Hmm I think it might be easier to NOT work in the first quadrant.
This is my thought.Labeling the sides of our rectangle gives us:\[\Large\bf\sf A\quad=\quad (2x)(2y)\quad=\quad 4xy\]And of course we have our constraint,\[\Large\bf\sf x^2+4y^2=4\qquad\to\qquad x=2\sqrt{1-y^2}\]

Answer 3

\[\Large \bf\sf A=4y\left(2\sqrt{1-y^2}\right)\]

Answer 4

\[\Large\bf\sf A'=8\sqrt{1-y^2}+8y\frac{-2y}{2\sqrt{1-y^2}}\]Looking for critical points, we set the derivative function equal to zero and we'll need to find a common denominator:\[\Large\bf\sf 0=\frac{1-y^2-y^2}{\sqrt{1-y^2}}\]Multiply through by the denominator:\[\Large\bf\sf 0=1-2y^2\]Giving us a critical point of:\[\Large\bf\sf y=\frac{\sqrt2}{2}\]

Answer 5

Bravo!

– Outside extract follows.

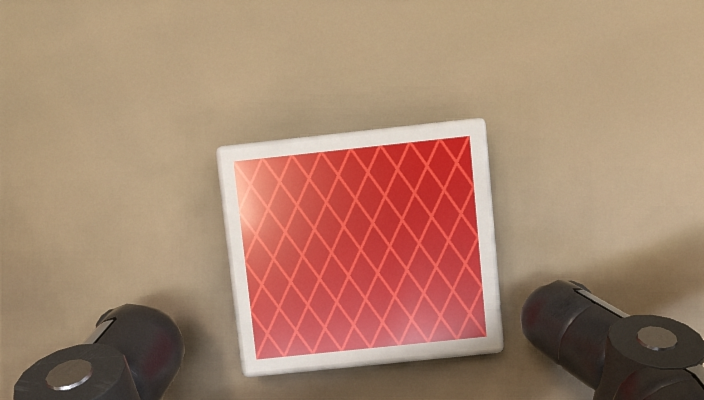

I totally got stumped while I was trying to figure it out.

Answer 6

so how do I find the area

Answer 7

So we should determine if this y critical point corresponds to a max or a min. It's going to be a max, but your teacher would probably want you to check.

Answer 8

\[\Large\bf\sf A'(1/4)=\frac{1-2\left(\frac{1}{4}\right)^2}{\sqrt{1-y^2}}\]Gives us a positive number. So the function is increasing on the left of our critical point.